А сзади слышалась забористая ругань и шлепки полотенцем по возмущенно блеющему животному:
– Марта, коза ты такая, жрать тебе нечего? А ну отвали!
Глава 3
Восьмой участок на проверку оказался девятым – Ульяна по привычке убрала из счета полуразвалившийся дом, стены которого облепили голые ветви девичьего винограда. Летом ветхая изба с одиноко хлопающей по ветру дверцей ставни не видна за красно-зеленым пологом, а участок вокруг прорастает крапивой и армерией, некогда украшавшей клумбы.

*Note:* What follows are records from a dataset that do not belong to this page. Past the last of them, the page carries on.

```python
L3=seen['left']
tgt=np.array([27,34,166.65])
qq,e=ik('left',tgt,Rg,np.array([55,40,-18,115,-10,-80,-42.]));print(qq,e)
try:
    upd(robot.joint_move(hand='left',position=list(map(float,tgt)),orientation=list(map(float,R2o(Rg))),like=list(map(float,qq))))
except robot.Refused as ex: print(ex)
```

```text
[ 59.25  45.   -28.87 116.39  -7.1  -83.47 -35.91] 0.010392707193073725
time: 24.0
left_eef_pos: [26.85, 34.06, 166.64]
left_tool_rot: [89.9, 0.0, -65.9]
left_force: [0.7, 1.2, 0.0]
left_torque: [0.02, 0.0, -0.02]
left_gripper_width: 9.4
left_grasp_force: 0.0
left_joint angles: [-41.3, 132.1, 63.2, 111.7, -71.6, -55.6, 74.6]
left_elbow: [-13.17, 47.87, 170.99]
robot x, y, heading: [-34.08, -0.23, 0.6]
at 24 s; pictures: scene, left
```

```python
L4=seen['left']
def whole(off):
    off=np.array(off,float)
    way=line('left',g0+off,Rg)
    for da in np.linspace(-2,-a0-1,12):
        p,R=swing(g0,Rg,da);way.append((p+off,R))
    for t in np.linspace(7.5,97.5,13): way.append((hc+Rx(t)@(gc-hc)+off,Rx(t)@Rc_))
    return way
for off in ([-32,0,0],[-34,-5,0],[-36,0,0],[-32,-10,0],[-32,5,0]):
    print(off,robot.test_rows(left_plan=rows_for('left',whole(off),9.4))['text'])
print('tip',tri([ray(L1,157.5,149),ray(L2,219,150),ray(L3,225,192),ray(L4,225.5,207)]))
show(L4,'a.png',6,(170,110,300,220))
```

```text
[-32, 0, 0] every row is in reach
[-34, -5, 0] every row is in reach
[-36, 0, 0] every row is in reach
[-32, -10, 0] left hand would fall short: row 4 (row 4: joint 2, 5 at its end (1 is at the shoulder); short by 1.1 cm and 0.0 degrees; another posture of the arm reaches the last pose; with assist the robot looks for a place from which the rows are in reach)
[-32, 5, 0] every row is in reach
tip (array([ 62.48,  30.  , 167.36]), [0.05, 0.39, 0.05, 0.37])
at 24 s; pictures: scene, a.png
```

Когда-то и здесь заботливые руки пололи грядки, собирали с яблонь спелые плоды, заливали в чашку кипяток, угощая пришедших чаем. Когда-то.
Отголоски прошлого смотрели на Катерину пустыми окнами, а она смотрела на них. Прямо, серьезно, с нотами неизведанной затаенной тоски. Вот они, молодые и пышущие здоровьем, смело принимающие каждый вызов и бросающиеся навстречу приключениям. Сколько ещё они будут такими? До орущих, категоричных, но нежно любимых младенцев, появляющихся у совершенно не готовых (сколько не говорите, а к ним невозможно быть подготовленными) семей. До начальника сволочи, до первых артрозов и артритов. Время сожрет их. Сожрет так же неумолимо, и неотвратно, как поглотило хозяев этой избушки, оставленной тосковать без звонкого хохота и ласковой руки.